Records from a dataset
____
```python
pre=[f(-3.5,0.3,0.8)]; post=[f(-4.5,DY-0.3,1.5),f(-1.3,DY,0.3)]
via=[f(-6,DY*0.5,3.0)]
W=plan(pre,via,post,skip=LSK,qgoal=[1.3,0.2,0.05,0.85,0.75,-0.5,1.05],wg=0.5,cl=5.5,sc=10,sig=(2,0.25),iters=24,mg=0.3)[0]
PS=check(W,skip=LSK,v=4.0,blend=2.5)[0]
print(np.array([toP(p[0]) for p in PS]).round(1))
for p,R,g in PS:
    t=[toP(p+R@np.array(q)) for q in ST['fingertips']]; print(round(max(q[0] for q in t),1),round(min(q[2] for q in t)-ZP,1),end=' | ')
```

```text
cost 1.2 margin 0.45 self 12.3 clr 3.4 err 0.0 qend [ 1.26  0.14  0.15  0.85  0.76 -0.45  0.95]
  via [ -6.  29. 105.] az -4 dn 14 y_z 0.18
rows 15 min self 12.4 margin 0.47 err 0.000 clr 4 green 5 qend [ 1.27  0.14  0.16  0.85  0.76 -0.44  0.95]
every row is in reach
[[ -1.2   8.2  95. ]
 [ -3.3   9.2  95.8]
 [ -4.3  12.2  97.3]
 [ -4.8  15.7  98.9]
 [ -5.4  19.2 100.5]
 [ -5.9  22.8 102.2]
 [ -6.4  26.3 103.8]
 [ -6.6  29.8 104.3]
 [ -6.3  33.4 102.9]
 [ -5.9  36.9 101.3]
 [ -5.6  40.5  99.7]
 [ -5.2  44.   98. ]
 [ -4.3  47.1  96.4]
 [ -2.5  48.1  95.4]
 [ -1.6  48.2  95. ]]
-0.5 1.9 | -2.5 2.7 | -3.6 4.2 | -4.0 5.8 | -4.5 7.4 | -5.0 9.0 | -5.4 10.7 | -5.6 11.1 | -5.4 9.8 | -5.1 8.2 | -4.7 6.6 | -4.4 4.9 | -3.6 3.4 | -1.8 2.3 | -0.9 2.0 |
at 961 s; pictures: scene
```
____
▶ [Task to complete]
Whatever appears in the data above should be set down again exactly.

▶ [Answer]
```python
pre=[f(-3.5,0.3,0.8)]; post=[f(-4.5,DY-0.3,1.5),f(-1.3,DY,0.3)]
via=[f(-6,DY*0.5,3.0)]
W=plan(pre,via,post,skip=LSK,qgoal=[1.3,0.2,0.05,0.85,0.75,-0.5,1.05],wg=0.5,cl=5.5,sc=10,sig=(2,0.25),iters=24,mg=0.3)[0]
PS=check(W,skip=LSK,v=4.0,blend=2.5)[0]
print(np.array([toP(p[0]) for p in PS]).round(1))
for p,R,g in PS:
    t=[toP(p+R@np.array(q)) for q in ST['fingertips']]; print(round(max(q[0] for q in t),1),round(min(q[2] for q in t)-ZP,1),end=' | ')
```

```text
cost 1.2 margin 0.45 self 12.3 clr 3.4 err 0.0 qend [ 1.26  0.14  0.15  0.85  0.76 -0.45  0.95]
  via [ -6.  29. 105.] az -4 dn 14 y_z 0.18
rows 15 min self 12.4 margin 0.47 err 0.000 clr 4 green 5 qend [ 1.27  0.14  0.16  0.85  0.76 -0.44  0.95]
every row is in reach
[[ -1.2   8.2  95. ]
 [ -3.3   9.2  95.8]
 [ -4.3  12.2  97.3]
 [ -4.8  15.7  98.9]
 [ -5.4  19.2 100.5]
 [ -5.9  22.8 102.2]
 [ -6.4  26.3 103.8]
 [ -6.6  29.8 104.3]
 [ -6.3  33.4 102.9]
 [ -5.9  36.9 101.3]
 [ -5.6  40.5  99.7]
 [ -5.2  44.   98. ]
 [ -4.3  47.1  96.4]
 [ -2.5  48.1  95.4]
 [ -1.6  48.2  95. ]]
-0.5 1.9 | -2.5 2.7 | -3.6 4.2 | -4.0 5.8 | -4.5 7.4 | -5.0 9.0 | -5.4 10.7 | -5.6 11.1 | -5.4 9.8 | -5.1 8.2 | -4.7 6.6 | -4.4 4.9 | -3.6 3.4 | -1.8 2.3 | -0.9 2.0 |
at 961 s; pictures: scene
```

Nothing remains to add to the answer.